Enfin, une masse émail de même luminosité que celle utilisée en palatin est placée du côté vestibulaire (Fig. 5). Puis, l’ensemble est poli à l’aide de disques si la surface est lisse ou à l’aide de pâtes diamantées après avoir réalisé une micro et macro géographie de surface (Fig. 6 et 7).

Cas clinique n°2 : fluorose (Fig. 8 et 9)

réussite-esthétique-d’un-sourire

Fig. 8 et 9 : Fracture d’angle de 11 et 21. Notez la présence de fluorose au niveau du bord libre et des faces proximales Fig. 10 : Montage du mur palatin avec la masse émail de luminosité moyenne UE2 (Enamel plus HRi). Fig. 11 : Mise en place d’une masse dentine et d’un liseré de masse très opaque blanchâtre (Intensive Milky, IM, Enamel HFO). Fig. 12 : Mise en place en vestibulaire de la même masse émail utilisée côté palatin. Fig. 13 et 14 : Résultat immédiat après dépose de la digue.

L’harmonie est un des éléments essentiels de la réussite esthétique d’un sourire. Dans le cas d’une fluorose légère :

  • soit des tentatives d’éclaircissements ou/et de micro abrasions sont réalisées afin que les taches blanchâtres de fluorose disparaissent,
  • soit le liseré de fluorose au niveau du bord libre est reproduit afin de ne pas rompre l’harmonie du sourire.

Dans ce cas clinique, le choix s’est porté sur la reproduction de ce liseré blanchâtre de fluorose (Fig. 8 et 9).
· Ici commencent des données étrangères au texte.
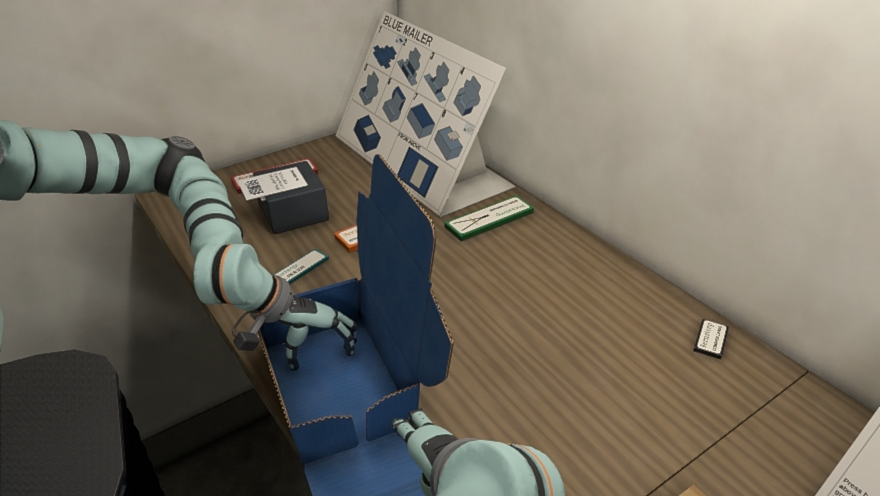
Pour ce faire, les étapes décrites dans le cas clinique précédent sont identiques (Fig. 10), mise à part le fait qu’après la mise en place de la masse dentine, il faut rajouter un composite blanc opaque au niveau du bord libre (Intensive Milky, IM, Enamel HFO, Micerium®) (Fig. 11), puis l’ensemble est recouvert de masse émail (Fig. 12) et poli (Fig. 13 et 14).

Cas clinique n°3 : morphologie atypique des incisives centrales et agénésie des latérales (Fig. 15)

agénésies-des-incisives

Fig. 15 : Agénésie des incisives latérales et morphologie atypique des incisives centrales. Fig. 16 : Au niveau des canines, mise en place d’une masse dentine, côté palatin, recouverte d’une masse émail. Fig. 17 : Au niveau des incisives centrales, seule une masse émail monocouche de luminosité moyenne UE2 (Enamel plus HRi) est appliquée sur les faces proximales.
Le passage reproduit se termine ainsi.